Axa France propose aussi à ses recrues de renseigner anonymement leur lieu de naissance et ceux de leurs ascendants. En 2014, 27% des nouveaux embauchés pouvaient être considérés comme issus de la diversité « extra-européenne ». Problème: on ne sait rien des postes décrochés. Quant à Casino, il ne publie pas les résultats de ses études… Difficile donc, même chez les groupes à l’avant-garde, d’évaluer l’ampleur réelle des progrès, notamment dans l’accès au sommet des entreprises. « Malheureusement, il n’y a pas besoin de statistiques pour constater l’absence de diversité ethnique dans les directions », regrette Inès Dauvergne. Un défi majeur qui reste à relever.

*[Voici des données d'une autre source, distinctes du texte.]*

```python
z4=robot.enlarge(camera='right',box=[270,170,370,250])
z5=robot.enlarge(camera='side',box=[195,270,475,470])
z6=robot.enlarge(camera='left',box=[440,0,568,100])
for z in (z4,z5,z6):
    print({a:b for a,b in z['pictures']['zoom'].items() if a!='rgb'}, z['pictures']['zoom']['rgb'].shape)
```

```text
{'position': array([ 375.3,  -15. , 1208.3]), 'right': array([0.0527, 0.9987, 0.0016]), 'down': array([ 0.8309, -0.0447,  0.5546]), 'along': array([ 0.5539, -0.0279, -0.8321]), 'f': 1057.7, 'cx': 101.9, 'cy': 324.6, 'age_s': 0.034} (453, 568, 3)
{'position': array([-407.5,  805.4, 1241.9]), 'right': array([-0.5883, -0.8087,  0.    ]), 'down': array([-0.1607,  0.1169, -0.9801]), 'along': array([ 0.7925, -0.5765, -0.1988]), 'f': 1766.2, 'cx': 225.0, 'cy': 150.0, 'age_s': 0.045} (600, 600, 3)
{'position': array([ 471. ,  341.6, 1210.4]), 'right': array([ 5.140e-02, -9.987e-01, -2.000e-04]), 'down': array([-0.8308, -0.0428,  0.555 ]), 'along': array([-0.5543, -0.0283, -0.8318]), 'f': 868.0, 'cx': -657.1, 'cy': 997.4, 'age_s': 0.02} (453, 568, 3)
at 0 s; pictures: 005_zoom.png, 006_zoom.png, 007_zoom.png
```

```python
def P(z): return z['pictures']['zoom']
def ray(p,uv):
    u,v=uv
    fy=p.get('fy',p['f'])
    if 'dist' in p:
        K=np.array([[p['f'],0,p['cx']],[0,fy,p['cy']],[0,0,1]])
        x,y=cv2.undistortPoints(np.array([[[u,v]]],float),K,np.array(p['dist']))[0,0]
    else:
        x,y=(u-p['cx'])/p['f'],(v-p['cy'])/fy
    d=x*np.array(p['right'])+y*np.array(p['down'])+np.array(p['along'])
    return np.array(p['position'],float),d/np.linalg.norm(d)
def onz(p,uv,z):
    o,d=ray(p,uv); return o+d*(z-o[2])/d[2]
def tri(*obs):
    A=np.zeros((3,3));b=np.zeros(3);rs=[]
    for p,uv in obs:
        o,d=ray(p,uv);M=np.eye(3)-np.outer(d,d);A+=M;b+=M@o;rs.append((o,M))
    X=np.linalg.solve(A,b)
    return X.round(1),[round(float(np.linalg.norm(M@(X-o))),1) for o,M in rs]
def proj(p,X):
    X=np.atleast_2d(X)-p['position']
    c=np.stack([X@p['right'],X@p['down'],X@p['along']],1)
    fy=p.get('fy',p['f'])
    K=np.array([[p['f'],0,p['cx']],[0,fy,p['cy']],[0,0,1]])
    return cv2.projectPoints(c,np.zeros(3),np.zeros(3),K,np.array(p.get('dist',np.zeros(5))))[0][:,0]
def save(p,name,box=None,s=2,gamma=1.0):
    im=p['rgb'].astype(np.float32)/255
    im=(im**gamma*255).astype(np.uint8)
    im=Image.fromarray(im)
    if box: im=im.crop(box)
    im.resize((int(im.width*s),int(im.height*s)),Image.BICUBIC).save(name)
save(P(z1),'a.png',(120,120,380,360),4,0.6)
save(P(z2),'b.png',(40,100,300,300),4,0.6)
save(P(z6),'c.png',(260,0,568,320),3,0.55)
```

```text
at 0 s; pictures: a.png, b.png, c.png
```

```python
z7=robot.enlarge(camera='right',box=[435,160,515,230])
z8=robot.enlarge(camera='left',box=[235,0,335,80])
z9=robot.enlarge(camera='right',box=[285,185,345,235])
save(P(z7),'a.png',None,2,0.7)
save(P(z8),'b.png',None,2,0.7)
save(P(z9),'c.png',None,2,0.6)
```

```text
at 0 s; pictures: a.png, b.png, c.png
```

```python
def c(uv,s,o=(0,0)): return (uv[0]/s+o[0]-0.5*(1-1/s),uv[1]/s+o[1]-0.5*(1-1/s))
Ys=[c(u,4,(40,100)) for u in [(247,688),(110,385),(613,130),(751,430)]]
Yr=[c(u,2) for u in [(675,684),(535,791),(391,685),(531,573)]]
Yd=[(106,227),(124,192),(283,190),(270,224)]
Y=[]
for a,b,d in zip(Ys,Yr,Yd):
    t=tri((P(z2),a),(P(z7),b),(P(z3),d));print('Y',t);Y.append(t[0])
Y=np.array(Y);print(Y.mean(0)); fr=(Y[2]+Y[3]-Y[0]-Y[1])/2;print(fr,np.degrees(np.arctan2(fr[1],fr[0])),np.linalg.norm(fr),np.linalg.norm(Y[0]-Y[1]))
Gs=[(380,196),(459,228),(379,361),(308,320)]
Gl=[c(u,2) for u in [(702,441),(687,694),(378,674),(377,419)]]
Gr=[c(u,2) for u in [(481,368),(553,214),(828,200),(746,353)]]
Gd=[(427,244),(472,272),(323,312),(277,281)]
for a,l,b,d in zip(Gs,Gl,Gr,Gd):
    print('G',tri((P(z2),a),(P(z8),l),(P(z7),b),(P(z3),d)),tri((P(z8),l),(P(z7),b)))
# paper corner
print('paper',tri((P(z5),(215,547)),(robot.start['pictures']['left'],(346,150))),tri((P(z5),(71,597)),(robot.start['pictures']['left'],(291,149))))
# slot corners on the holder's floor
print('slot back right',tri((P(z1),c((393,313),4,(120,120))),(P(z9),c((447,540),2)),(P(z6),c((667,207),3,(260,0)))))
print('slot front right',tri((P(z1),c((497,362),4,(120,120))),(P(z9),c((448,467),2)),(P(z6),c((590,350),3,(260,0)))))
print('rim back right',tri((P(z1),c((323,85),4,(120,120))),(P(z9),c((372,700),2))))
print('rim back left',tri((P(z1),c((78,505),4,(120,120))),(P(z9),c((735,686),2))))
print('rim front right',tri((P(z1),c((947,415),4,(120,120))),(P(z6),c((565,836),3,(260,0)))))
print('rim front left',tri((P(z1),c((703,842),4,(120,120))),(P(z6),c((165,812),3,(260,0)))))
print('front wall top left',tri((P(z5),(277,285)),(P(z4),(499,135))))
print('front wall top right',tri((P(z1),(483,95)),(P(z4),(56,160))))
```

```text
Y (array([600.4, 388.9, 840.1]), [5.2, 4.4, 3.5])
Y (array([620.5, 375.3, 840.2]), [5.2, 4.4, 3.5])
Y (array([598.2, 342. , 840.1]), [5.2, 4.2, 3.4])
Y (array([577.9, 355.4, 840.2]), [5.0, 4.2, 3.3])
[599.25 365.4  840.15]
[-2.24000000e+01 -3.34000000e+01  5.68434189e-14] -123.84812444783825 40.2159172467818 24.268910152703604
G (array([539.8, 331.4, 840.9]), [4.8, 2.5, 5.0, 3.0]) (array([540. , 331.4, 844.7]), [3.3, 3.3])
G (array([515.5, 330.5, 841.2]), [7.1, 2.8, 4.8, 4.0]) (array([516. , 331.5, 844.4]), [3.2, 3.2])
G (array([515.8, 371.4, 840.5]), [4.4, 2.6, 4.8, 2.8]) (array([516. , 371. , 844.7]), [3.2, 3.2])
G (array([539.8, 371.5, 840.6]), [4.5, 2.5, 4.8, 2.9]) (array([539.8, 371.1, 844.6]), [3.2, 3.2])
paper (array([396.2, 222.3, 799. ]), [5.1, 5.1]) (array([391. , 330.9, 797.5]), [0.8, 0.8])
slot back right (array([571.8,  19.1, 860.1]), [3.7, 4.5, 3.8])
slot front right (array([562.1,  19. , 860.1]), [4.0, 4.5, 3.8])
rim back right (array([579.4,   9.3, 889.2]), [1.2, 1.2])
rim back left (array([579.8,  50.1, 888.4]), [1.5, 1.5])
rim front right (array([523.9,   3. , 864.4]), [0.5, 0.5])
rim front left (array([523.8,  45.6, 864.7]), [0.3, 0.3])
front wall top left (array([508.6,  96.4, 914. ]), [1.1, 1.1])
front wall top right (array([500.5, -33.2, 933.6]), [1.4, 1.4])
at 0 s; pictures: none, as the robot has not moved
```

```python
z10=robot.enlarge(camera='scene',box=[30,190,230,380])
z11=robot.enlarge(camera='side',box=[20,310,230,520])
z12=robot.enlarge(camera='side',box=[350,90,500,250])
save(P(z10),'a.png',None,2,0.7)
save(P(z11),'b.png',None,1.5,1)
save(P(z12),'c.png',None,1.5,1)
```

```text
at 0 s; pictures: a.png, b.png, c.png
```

Inès Dauvergne, responsable diversité du réseau IMS-Entreprendre pour la cité:

« La diversité ethno-raciale peut s’évaluer par des études patronymiques: on mesure la part des salariés aux noms à consonance étrangère. On peut aussi analyser les nationalités des employés et celles de leurs ascendants, ou calculer la part des salariés habitant des quartiers prioritaires. Enfin, établir la part des différents diplômes ­ université ou grandes écoles ­ renseigne aussi sur la diversité des équipes. »

(1) Jeunes issus de l’immigration: quels obstacles à leur insertion économique?, France Stratégie, mars 2015.

(2) Les stéréotypes sur les origines, décembre 2013.